Playing on the second great troika with Alexander Almetev and Konstantin Loktev, Venjamin Alexandrov was considered the greatest Soviet player of his time.
Alexandrov drew some incredible comparisons. He was dubbed "Bobrov 2" in Russia, after the first great Soviet star, Vsevolod Bobrov. The great Russian coach Anatoli Tarasov had another comparison though - Montreal Canadiens star Maurice "Rocket" Richard.
Tarasov once had a conversation with the Rocket, where Richard said his secret to success was to not worry about the two or three burly defensemen that are about to crush him as he shoots on goal. He concentrates only on finding the open spot in the net, and takes whatever punishment the other team can dish out. After all, as long as Richard scored, he would be handing out the ultimate punishment. Tarasov instantly thought of his own Alexandrov when Richard had said this.

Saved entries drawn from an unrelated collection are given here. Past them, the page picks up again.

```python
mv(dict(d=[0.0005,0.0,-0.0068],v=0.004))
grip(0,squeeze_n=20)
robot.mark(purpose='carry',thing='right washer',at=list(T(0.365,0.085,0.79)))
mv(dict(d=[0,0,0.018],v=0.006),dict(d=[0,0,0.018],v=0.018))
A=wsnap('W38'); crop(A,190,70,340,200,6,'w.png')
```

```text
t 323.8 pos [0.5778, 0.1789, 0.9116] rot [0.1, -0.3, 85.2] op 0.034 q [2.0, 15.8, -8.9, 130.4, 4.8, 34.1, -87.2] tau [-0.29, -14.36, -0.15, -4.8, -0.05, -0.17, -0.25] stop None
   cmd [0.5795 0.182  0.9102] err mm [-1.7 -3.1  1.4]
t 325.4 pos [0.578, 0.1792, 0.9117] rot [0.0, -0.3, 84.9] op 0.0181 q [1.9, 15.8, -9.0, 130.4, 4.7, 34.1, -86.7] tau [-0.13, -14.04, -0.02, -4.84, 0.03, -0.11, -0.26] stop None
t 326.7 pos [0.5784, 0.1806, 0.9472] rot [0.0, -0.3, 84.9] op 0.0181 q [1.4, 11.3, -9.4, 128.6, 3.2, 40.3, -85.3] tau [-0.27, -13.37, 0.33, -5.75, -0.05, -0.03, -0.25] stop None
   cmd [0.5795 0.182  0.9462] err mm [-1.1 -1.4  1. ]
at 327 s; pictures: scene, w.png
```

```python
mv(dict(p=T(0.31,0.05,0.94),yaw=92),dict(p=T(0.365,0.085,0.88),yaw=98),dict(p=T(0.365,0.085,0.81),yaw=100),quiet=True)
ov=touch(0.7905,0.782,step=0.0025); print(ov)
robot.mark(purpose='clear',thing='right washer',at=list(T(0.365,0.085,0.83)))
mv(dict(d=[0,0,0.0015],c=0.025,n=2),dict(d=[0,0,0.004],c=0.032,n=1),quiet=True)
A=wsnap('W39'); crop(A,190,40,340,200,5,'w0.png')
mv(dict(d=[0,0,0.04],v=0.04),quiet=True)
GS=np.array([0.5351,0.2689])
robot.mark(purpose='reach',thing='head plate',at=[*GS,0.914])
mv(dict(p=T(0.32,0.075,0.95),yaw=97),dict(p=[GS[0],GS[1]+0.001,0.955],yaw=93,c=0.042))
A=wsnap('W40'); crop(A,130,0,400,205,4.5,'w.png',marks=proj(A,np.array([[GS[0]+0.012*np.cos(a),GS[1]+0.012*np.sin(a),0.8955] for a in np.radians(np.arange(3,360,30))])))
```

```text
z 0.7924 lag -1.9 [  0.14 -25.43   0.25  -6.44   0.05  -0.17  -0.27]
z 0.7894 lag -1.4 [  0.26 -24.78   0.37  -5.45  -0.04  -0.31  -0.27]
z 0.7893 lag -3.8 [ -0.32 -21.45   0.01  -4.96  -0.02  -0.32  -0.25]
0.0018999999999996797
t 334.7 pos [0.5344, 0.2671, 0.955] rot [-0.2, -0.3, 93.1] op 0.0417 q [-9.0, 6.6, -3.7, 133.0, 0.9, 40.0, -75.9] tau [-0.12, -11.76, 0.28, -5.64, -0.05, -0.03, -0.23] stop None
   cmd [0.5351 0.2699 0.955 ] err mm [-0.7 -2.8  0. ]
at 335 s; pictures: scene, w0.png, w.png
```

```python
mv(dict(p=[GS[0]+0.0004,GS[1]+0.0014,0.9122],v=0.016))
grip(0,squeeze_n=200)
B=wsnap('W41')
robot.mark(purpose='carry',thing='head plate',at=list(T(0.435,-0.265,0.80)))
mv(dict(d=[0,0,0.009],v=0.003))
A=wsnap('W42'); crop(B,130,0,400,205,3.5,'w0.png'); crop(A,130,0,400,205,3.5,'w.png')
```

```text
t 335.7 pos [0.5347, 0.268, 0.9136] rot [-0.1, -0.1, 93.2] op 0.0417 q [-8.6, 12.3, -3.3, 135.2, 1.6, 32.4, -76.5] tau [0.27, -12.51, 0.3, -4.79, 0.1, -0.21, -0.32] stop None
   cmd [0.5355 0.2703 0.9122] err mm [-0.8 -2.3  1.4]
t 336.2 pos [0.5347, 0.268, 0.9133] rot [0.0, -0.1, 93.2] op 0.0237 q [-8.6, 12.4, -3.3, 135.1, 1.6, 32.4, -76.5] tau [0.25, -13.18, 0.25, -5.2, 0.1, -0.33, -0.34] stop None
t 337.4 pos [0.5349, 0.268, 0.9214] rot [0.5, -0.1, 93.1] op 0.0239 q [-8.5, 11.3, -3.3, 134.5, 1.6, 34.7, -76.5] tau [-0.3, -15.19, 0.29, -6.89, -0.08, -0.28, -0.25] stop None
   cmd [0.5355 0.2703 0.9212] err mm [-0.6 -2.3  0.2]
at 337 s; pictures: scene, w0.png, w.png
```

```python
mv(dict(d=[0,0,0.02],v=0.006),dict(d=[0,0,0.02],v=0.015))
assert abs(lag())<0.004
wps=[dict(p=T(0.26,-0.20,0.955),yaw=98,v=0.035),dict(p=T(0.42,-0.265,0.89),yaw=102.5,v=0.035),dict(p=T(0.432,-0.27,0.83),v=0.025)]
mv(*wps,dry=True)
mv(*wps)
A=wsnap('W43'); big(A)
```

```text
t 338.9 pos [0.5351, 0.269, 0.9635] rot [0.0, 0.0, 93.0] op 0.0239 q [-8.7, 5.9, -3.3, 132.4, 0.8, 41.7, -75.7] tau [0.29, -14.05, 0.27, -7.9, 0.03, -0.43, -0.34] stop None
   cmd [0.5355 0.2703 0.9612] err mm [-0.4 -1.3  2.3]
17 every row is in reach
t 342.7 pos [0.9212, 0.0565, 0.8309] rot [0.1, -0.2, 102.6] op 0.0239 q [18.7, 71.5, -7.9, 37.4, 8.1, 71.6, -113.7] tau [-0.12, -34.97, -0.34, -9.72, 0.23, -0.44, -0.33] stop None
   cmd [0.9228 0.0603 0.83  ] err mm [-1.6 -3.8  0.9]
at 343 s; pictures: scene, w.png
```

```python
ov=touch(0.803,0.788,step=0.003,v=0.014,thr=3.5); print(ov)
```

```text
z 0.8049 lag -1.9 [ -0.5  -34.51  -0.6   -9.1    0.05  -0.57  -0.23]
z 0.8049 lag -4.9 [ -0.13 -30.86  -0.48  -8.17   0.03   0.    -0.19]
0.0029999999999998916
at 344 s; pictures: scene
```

"I think that our Alexandrov, by his style of game, by his ability to keep a level head even in the most explosive situations, looks something like Maurice Richard, the great master of attack," said Tarasov in his book Road to Olympus.
Alexandrov was the left wing on his troika. He was destined for hockey stardom as he was groomed from an early age. He was brought up and trained as a youngster through the Central Army hockey school. When he was in his prime he was an electrifying star that had crowds cheering for him not only in Russia, but in Czechoslovakia, Sweden and Finland. Even in Canada and the US, he was the closest thing to a household Soviet name in the 1960s.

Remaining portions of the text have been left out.